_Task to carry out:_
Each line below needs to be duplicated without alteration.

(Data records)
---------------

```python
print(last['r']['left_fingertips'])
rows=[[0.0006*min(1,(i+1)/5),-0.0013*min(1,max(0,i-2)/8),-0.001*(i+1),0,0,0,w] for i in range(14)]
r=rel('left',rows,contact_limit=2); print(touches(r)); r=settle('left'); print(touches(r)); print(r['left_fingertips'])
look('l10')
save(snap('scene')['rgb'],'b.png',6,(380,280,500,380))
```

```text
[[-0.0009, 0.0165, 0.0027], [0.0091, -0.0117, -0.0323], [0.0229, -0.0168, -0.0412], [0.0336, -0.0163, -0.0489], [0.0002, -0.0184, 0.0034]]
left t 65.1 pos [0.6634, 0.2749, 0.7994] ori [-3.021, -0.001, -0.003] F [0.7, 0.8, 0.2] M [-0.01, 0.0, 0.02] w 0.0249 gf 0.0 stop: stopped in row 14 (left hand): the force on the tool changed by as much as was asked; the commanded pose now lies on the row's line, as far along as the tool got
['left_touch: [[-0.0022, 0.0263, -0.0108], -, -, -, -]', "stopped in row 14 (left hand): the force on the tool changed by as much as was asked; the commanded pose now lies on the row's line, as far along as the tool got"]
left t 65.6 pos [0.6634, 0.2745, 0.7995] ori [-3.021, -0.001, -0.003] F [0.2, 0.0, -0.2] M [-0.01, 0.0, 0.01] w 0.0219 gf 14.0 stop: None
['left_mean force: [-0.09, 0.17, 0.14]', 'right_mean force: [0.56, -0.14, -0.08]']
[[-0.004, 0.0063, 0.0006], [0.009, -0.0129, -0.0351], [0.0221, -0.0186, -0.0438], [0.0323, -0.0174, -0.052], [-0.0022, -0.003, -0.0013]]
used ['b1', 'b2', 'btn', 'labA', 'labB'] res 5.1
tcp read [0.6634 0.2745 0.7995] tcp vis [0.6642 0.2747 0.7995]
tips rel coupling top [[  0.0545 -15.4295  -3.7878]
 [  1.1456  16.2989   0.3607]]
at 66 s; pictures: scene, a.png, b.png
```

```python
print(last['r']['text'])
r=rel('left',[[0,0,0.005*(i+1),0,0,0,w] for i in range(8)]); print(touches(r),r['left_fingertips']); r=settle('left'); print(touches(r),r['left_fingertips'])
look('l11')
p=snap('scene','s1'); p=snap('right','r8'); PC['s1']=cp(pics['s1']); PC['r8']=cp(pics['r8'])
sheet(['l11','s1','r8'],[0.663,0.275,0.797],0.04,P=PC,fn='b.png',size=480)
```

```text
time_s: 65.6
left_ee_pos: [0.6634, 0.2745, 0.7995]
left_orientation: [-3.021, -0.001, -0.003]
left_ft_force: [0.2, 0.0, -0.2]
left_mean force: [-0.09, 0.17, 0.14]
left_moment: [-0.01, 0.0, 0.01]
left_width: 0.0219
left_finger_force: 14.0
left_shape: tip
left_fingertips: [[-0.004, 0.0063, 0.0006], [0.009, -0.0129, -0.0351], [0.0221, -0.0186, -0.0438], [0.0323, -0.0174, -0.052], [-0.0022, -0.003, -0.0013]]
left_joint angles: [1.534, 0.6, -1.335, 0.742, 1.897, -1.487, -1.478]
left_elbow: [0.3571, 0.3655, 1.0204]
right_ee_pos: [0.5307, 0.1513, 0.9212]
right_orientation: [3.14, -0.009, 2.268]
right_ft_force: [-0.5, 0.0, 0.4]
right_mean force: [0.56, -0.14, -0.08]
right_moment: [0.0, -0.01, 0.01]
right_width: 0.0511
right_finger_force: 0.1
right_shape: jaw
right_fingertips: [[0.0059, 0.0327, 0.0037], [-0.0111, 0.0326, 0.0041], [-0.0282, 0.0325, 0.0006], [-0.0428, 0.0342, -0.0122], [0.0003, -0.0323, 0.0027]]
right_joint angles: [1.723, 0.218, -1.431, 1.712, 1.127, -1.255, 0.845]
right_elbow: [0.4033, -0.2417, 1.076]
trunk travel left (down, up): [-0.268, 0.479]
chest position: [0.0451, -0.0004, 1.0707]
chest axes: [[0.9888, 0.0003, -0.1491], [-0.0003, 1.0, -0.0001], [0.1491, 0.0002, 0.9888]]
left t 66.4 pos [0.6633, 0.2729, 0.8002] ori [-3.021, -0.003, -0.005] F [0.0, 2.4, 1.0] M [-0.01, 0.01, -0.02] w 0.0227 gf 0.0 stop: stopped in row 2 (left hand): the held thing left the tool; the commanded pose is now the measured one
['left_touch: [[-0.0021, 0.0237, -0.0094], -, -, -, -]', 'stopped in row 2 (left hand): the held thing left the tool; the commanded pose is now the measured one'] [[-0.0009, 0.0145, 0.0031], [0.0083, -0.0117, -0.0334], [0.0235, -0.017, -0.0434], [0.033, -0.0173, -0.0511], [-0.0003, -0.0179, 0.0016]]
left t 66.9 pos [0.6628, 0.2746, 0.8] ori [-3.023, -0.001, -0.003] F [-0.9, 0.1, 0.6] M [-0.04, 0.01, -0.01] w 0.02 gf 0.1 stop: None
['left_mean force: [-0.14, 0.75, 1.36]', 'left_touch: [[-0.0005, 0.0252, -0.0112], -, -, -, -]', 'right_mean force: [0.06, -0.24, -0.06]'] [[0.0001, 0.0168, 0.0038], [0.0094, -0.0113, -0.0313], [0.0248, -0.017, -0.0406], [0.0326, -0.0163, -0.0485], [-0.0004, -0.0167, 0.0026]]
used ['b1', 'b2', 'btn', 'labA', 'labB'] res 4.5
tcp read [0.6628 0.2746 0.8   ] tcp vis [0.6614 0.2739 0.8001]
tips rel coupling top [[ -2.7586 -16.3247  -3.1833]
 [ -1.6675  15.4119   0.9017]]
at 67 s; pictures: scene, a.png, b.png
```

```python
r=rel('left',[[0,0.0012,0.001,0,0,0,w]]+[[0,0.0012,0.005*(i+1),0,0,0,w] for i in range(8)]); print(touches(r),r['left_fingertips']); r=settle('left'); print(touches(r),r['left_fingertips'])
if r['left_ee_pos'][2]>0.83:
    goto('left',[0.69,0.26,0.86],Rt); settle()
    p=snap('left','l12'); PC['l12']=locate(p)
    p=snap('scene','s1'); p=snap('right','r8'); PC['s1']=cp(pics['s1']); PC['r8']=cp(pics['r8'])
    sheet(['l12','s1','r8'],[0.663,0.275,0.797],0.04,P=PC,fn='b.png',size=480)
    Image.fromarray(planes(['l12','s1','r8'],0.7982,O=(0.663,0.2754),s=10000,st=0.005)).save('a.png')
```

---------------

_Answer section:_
```python
print(last['r']['left_fingertips'])
rows=[[0.0006*min(1,(i+1)/5),-0.0013*min(1,max(0,i-2)/8),-0.001*(i+1),0,0,0,w] for i in range(14)]
r=rel('left',rows,contact_limit=2); print(touches(r)); r=settle('left'); print(touches(r)); print(r['left_fingertips'])
look('l10')
save(snap('scene')['rgb'],'b.png',6,(380,280,500,380))
```

```text
[[-0.0009, 0.0165, 0.0027], [0.0091, -0.0117, -0.0323], [0.0229, -0.0168, -0.0412], [0.0336, -0.0163, -0.0489], [0.0002, -0.0184, 0.0034]]
left t 65.1 pos [0.6634, 0.2749, 0.7994] ori [-3.021, -0.001, -0.003] F [0.7, 0.8, 0.2] M [-0.01, 0.0, 0.02] w 0.0249 gf 0.0 stop: stopped in row 14 (left hand): the force on the tool changed by as much as was asked; the commanded pose now lies on the row's line, as far along as the tool got
['left_touch: [[-0.0022, 0.0263, -0.0108], -, -, -, -]', "stopped in row 14 (left hand): the force on the tool changed by as much as was asked; the commanded pose now lies on the row's line, as far along as the tool got"]
left t 65.6 pos [0.6634, 0.2745, 0.7995] ori [-3.021, -0.001, -0.003] F [0.2, 0.0, -0.2] M [-0.01, 0.0, 0.01] w 0.0219 gf 14.0 stop: None
['left_mean force: [-0.09, 0.17, 0.14]', 'right_mean force: [0.56, -0.14, -0.08]']
[[-0.004, 0.0063, 0.0006], [0.009, -0.0129, -0.0351], [0.0221, -0.0186, -0.0438], [0.0323, -0.0174, -0.052], [-0.0022, -0.003, -0.0013]]
used ['b1', 'b2', 'btn', 'labA', 'labB'] res 5.1
tcp read [0.6634 0.2745 0.7995] tcp vis [0.6642 0.2747 0.7995]
tips rel coupling top [[  0.0545 -15.4295  -3.7878]
 [  1.1456  16.2989   0.3607]]
at 66 s; pictures: scene, a.png, b.png
```

```python
print(last['r']['text'])
r=rel('left',[[0,0,0.005*(i+1),0,0,0,w] for i in range(8)]); print(touches(r),r['left_fingertips']); r=settle('left'); print(touches(r),r['left_fingertips'])
look('l11')
p=snap('scene','s1'); p=snap('right','r8'); PC['s1']=cp(pics['s1']); PC['r8']=cp(pics['r8'])
sheet(['l11','s1','r8'],[0.663,0.275,0.797],0.04,P=PC,fn='b.png',size=480)
```

```text
time_s: 65.6
left_ee_pos: [0.6634, 0.2745, 0.7995]
left_orientation: [-3.021, -0.001, -0.003]
left_ft_force: [0.2, 0.0, -0.2]
left_mean force: [-0.09, 0.17, 0.14]
left_moment: [-0.01, 0.0, 0.01]
left_width: 0.0219
left_finger_force: 14.0
left_shape: tip
left_fingertips: [[-0.004, 0.0063, 0.0006], [0.009, -0.0129, -0.0351], [0.0221, -0.0186, -0.0438], [0.0323, -0.0174, -0.052], [-0.0022, -0.003, -0.0013]]
left_joint angles: [1.534, 0.6, -1.335, 0.742, 1.897, -1.487, -1.478]
left_elbow: [0.3571, 0.3655, 1.0204]
right_ee_pos: [0.5307, 0.1513, 0.9212]
right_orientation: [3.14, -0.009, 2.268]
right_ft_force: [-0.5, 0.0, 0.4]
right_mean force: [0.56, -0.14, -0.08]
right_moment: [0.0, -0.01, 0.01]
right_width: 0.0511
right_finger_force: 0.1
right_shape: jaw
right_fingertips: [[0.0059, 0.0327, 0.0037], [-0.0111, 0.0326, 0.0041], [-0.0282, 0.0325, 0.0006], [-0.0428, 0.0342, -0.0122], [0.0003, -0.0323, 0.0027]]
right_joint angles: [1.723, 0.218, -1.431, 1.712, 1.127, -1.255, 0.845]
right_elbow: [0.4033, -0.2417, 1.076]
trunk travel left (down, up): [-0.268, 0.479]
chest position: [0.0451, -0.0004, 1.0707]
chest axes: [[0.9888, 0.0003, -0.1491], [-0.0003, 1.0, -0.0001], [0.1491, 0.0002, 0.9888]]
left t 66.4 pos [0.6633, 0.2729, 0.8002] ori [-3.021, -0.003, -0.005] F [0.0, 2.4, 1.0] M [-0.01, 0.01, -0.02] w 0.0227 gf 0.0 stop: stopped in row 2 (left hand): the held thing left the tool; the commanded pose is now the measured one
['left_touch: [[-0.0021, 0.0237, -0.0094], -, -, -, -]', 'stopped in row 2 (left hand): the held thing left the tool; the commanded pose is now the measured one'] [[-0.0009, 0.0145, 0.0031], [0.0083, -0.0117, -0.0334], [0.0235, -0.017, -0.0434], [0.033, -0.0173, -0.0511], [-0.0003, -0.0179, 0.0016]]
left t 66.9 pos [0.6628, 0.2746, 0.8] ori [-3.023, -0.001, -0.003] F [-0.9, 0.1, 0.6] M [-0.04, 0.01, -0.01] w 0.02 gf 0.1 stop: None
['left_mean force: [-0.14, 0.75, 1.36]', 'left_touch: [[-0.0005, 0.0252, -0.0112], -, -, -, -]', 'right_mean force: [0.06, -0.24, -0.06]'] [[0.0001, 0.0168, 0.0038], [0.0094, -0.0113, -0.0313], [0.0248, -0.017, -0.0406], [0.0326, -0.0163, -0.0485], [-0.0004, -0.0167, 0.0026]]
used ['b1', 'b2', 'btn', 'labA', 'labB'] res 4.5
tcp read [0.6628 0.2746 0.8   ] tcp vis [0.6614 0.2739 0.8001]
tips rel coupling top [[ -2.7586 -16.3247  -3.1833]
 [ -1.6675  15.4119   0.9017]]
at 67 s; pictures: scene, a.png, b.png
```

```python
r=rel('left',[[0,0.0012,0.001,0,0,0,w]]+[[0,0.0012,0.005*(i+1),0,0,0,w] for i in range(8)]); print(touches(r),r['left_fingertips']); r=settle('left'); print(touches(r),r['left_fingertips'])
if r['left_ee_pos'][2]>0.83:
    goto('left',[0.69,0.26,0.86],Rt); settle()
    p=snap('left','l12'); PC['l12']=locate(p)
    p=snap('scene','s1'); p=snap('right','r8'); PC['s1']=cp(pics['s1']); PC['r8']=cp(pics['r8'])
    sheet(['l12','s1','r8'],[0.663,0.275,0.797],0.04,P=PC,fn='b.png',size=480)
    Image.fromarray(planes(['l12','s1','r8'],0.7982,O=(0.663,0.2754),s=10000,st=0.005)).save('a.png')
```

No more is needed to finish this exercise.